Ghanaian President Nana Akufo-Ado has apologised to Nigeria over the demolition of the Nigerian High Commission building in Accra, the country’s capital, last weekend.
Akufo-Ado, who apologised to Nigeria yesterday during a telephone chat with President Muhammadu Buhari, also said he had ordered an investigation into the incident.
A businessman, reportedly accompanied by armed policemen, stormed the Nigerian High Commission last weekend with bulldozers and destroyed structures under construction within the premises.
A statement by the President’s Senior Special Assistant on Media and Publicity, Mallam Garba Shehu, said some suspects had been arrested in connection with the incident.
The statement reads: “President Nana Akufo-Addo of Ghana, on Tuesday, spoke with President Muhammadu Buhari, expressing his sincere apology for demolition of a building on the premises of Nigerian High Commission in Accra, Ghana.
“In a telephone call, the Ghanaian leader told President Buhari that he had directed full investigation into the incident.
“Earlier in the day, it further emerged that some suspects had been arrested, and will be arraigned in court.”
Also, House of Representatives Speaker Femi Gbajabiamila has said Nigeria needs to take appropriate measures against Ghana on the incident.
He also said individuals who trample on the diplomatic rights and privileges of Nigeria and Nigerians in foreign lands should be taught a lesson.
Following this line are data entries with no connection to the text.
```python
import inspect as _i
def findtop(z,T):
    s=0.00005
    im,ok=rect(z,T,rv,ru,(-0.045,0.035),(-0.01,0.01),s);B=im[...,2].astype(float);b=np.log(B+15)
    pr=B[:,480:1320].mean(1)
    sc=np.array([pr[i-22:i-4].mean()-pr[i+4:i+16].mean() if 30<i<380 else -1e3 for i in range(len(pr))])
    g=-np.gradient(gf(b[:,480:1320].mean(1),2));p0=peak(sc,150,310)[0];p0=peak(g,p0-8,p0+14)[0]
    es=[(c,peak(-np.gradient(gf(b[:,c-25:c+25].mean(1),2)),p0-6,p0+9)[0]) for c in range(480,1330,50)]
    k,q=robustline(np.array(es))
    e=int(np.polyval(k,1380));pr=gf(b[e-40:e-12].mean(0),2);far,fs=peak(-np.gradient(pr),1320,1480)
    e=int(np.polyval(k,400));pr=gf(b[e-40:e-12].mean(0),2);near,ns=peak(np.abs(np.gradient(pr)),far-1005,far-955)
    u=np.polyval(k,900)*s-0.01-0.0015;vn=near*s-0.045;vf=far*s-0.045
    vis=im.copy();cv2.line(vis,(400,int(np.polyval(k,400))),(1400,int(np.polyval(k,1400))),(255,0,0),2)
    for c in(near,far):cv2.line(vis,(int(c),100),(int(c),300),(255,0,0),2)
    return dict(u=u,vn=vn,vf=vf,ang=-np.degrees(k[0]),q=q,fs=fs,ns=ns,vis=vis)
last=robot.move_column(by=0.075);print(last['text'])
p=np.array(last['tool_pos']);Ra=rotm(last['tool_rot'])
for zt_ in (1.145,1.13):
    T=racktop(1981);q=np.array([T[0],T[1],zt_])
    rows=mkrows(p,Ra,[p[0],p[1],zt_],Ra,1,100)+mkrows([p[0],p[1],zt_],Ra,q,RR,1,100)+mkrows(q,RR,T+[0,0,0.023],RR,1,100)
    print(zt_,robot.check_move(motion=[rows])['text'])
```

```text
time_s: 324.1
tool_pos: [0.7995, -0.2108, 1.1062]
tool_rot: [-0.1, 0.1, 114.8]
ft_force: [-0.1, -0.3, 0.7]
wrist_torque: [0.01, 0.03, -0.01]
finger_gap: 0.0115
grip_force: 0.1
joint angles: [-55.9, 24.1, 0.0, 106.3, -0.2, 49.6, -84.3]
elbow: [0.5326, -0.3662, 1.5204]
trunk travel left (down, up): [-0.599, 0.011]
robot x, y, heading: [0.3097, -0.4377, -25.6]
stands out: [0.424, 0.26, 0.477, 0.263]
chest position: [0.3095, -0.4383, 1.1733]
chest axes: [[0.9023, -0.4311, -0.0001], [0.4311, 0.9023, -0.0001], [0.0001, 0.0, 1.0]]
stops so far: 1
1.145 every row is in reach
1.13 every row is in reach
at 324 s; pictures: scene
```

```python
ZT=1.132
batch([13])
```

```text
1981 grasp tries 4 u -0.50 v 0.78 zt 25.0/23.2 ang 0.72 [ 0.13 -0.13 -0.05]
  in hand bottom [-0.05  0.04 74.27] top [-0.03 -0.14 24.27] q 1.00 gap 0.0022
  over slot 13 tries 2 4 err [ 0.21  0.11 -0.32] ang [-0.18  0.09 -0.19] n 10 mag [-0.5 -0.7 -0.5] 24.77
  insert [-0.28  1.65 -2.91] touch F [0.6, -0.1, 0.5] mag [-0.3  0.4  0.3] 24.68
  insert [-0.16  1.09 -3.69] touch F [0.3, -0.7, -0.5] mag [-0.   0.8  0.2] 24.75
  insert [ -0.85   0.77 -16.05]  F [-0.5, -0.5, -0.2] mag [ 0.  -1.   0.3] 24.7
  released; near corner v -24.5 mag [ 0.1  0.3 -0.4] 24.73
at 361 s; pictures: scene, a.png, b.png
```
The Speaker, who spoke at a meeting with Foreign Affairs Minister Geoffrey Onyeama, said Nigeria cannot continue to fold its hands while its citizens and assets in other countries are attacked by citizens of their host country.
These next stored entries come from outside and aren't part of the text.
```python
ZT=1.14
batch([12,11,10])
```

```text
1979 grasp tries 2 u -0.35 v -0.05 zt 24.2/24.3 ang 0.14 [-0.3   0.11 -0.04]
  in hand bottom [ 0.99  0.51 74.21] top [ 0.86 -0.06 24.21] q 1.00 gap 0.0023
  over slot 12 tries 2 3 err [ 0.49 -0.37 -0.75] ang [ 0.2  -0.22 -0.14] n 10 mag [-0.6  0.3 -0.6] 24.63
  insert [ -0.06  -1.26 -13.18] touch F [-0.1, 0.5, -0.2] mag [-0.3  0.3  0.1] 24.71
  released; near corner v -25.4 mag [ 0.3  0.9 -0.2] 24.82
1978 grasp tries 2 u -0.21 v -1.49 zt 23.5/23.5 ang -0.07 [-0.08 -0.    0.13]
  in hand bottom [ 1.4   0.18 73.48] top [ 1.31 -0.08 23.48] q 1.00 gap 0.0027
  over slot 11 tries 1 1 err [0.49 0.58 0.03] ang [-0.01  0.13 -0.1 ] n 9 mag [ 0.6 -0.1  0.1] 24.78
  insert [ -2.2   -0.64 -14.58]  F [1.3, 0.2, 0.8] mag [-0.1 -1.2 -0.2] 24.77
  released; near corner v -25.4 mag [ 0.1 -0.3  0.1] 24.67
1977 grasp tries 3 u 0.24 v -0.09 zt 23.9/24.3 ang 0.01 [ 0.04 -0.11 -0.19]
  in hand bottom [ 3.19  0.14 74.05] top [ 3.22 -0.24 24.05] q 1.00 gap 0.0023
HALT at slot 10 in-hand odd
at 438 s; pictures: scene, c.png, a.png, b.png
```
Gbajabiamila said the Accra attack and demolition constituted a direct attack on Nigeria as a sovereign nation, adding that the high commission or embassy of a country is an extension of its territory and sovereignty.
“We all have a responsibility to make sure that we uphold the honour and integrity of the country that we serve. The minister has explained what happened and what they (Ghanaian authorities) have done or are doing. But I think we should look at it from the premise that it was the Nigerian State that was attacked, not just a building.”
“In terms of visibility and otherwise of the property, I want to say that it is trite to understand that all countries exist through their embassies or high commissions in other countries. So, for that reason, Nigeria was attacked by Ghana because if anything happens in Ghana, it’s the Nigerian High Commission that Nigerians will run to and get protection due to the diplomatic immunity that it should enjoy.
“So, let’s face it. If the American Embassy was demolished, do you think the United States would be asking for apologies and indemnity; or the United Kingdom (UK), Canada or any other Western country? They won’t ask for an apology.
“But we have established a pattern here, because from what I heard, that was not the first time it was happening. It happened before and we said we would look into it and then they apologised and we let it go.
“Others may say that this is a sibling rivalry that is going on between Nigeria and Ghana, and we did nothing. But we must take a stand, because this has gone beyond court processes, as the minister said.”
“This diminishes Nigeria as a state because it’s not a land dispute between Nigeria and any individual, but a diplomatic dispute between Nigeria and Ghana, which should be handled accordingly, because the person who did this did it under the cover of their law.”